A new program lets 160,000 state employees price shop for medical procedures, such as mammograms or colonoscopies, and if they choose a cheaper option, they pocket some of the difference.
The shared savings program could save the state money — Kentucky started something similar that saved it $10 million between 2013 and 2015, of which $1.1 million went to employee rewards.
But in Virginia, it could be awhile before those tools are available to everyone else. During last year’s General Assembly session, legislation that would have required all insurance companies licensed by the Bureau of Insurance to offer similar programs to their members failed.
Sen. Siobhan Dunnavant, R-Henrico, and Del. Kathy Byron, R-Bedford, introduced shared savings bills last year that would have required insurers to show their members how much procedures cost at different providers. If they chose a cheaper option, the member would have gotten half of the savings.
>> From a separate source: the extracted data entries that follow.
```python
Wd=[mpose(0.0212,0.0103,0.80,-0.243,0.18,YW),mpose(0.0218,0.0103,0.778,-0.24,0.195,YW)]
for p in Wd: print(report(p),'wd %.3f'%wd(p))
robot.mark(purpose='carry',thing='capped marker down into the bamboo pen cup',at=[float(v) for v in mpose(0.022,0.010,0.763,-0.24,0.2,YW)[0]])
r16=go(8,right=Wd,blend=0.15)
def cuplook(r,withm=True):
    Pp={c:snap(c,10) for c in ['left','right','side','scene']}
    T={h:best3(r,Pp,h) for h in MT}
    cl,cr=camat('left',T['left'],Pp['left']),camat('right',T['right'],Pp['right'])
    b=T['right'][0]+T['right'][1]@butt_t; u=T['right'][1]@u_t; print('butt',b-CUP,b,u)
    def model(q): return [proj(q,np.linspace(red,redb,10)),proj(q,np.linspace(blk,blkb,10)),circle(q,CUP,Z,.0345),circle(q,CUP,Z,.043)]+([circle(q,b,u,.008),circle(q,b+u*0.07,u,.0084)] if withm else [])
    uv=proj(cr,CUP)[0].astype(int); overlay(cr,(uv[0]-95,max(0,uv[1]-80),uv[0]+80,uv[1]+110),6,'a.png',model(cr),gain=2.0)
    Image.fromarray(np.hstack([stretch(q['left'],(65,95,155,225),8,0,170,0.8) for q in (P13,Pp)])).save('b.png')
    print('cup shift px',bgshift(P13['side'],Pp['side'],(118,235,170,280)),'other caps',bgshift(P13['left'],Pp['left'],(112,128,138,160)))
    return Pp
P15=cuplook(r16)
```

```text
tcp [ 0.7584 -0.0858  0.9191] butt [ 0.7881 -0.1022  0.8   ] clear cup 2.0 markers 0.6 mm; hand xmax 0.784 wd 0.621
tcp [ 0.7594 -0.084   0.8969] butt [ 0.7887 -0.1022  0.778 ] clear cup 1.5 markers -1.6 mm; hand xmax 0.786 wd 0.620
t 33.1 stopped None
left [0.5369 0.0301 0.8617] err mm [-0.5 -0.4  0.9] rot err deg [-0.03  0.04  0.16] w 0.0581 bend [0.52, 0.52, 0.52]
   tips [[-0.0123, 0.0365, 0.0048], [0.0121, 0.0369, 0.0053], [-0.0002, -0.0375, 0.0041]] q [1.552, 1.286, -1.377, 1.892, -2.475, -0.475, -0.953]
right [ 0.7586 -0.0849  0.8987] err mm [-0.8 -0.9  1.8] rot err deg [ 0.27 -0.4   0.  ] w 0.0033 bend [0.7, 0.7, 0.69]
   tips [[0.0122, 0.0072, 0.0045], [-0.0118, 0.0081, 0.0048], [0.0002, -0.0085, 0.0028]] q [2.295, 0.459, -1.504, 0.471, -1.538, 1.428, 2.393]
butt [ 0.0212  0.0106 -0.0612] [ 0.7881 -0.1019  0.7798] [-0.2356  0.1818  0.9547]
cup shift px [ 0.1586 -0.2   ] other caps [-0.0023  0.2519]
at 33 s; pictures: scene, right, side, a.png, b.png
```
Byron’s bill was killed on the House floor, and Dunnavant’s was continued to the 2019 session. Now Dunnavant, who is an obstetrician-gynecologist, is hoping the state’s new program will show lawmakers that the idea works and could help lower the cost of health care.
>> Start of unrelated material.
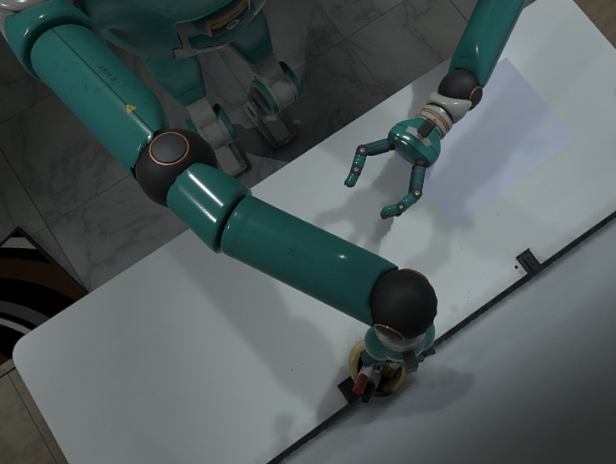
Virginia’s program, called SmartShopper, went live on Oct. 1 for those covered by the state’s self-insured plans — meaning the state pays its own claims itself — and includes about 50 procedures. If the employee chooses a less expensive option, they can get between $25 and $500, according to Gene Raney, director of the office of health benefits in the Virginia Department of Human Resources Management.
“We see SmartShopper as a way to save the health plan money and to benefit employees and retirees through offering cash incentives along the way,” Raney said. “The program is confidential and voluntary.”
If someone does not want to choose the cheapest option, they don’t have to, Raney added. The tool simply shows them the different costs and rewards them if they choose a cheaper one.
“I think it’s one of the most promising, organic ways to start to tackle the complex issues of high health care cost and high health insurance premiums,” said Joshua Archambault, a health policy analyst with the Foundation for Government Accountability. “It doesn’t solve the problem overnight, but it starts to have a meaningful impact in changing the culture we have in health care.”
Dunnavant, said the programs get patients more involved in their health care, particularly because, with price transparency, the member would be able to shop around knowing ahead of time what their bill should be.
That doesn’t happen often the way insurers and providers are currently set up. Today’s system disassociates the actual costs of services with what people pay because they’re insulated by insurance, she said.
“It’s a way to empower the patient, I think,” she said. “It’s a carrot, it’s not a stick. We’re incentivizing people to participate in the decision making. And it would lower the cost across the board.”
Prices can vary dramatically between providers for the same procedure. In Richmond, for example, a digital wrist x-ray can cost as low as $54 or as high as $347.
That’s due, in part, to the fact that providers negotiate their own individual rate with the insurers, and because some providers, such as hospitals, claim they need to charge more to cover departments they’re required by law to have, like the emergency room.
The shared savings practice started in larger companies, which are often self-insured. Those companies would not be subject to the proposed legislation because they’re not licensed by the Bureau of Insurance.
But requiring that insurers offer the programs might not be so simple in Virginia, argues Doug Gray, executive director of the Virginia Association of Health Plans.
“We like the idea of shopping, but we don’t like the idea of requiring it to be applied to a service in which there isn’t any competition,” he said.
Some parts of Virginia have only one dominant hospital system without any competing options, Gray said. That’s due to the Certificate of Public Need law, which requires that new medical providers, such as those hoping to build an imaging center, receive state approval first.
The law prevents competition, Gray said, and so requiring health plans to let their members shop is pointless if they only have one option anyway.
“We think that’s not a good use of resources,” he said. “Don’t overreach and try to require us to do something that isn’t going to be of any value.”
He said he thinks the shared savings law could have gotten further if it had been more specific, perhaps exempting regions where there isn’t competition.
But for Dunnavant, the point of the law is to ensure that more people are empowered to make choices about their health care.
“The status quo cannot persist,” she said. “Everybody needs to get into the game: Consumers need to make better choices, consumers need to have more choices, we need to look at improved preventive health care and we need to find ways to both lower costs and improve outcomes.”
Archambault pointed out that, in a climate where high-deductible health plans are becoming more prevalent, shared savings tools, and particularly the price transparency that comes with it, might be one of the best ways to help protect patients from unexpected bills that might bankrupt them.
He said what often happens in markets that support these shared savings programs is that patients start going with the cheaper options, and usually higher cost providers will re-examine their prices.
“What is really interesting is, as soon as you have price transparency, you start to have a conversation about quality, and the higher cost providers say you should come to us because the quality is better,” he said. “Which is a healthy conversation to have.”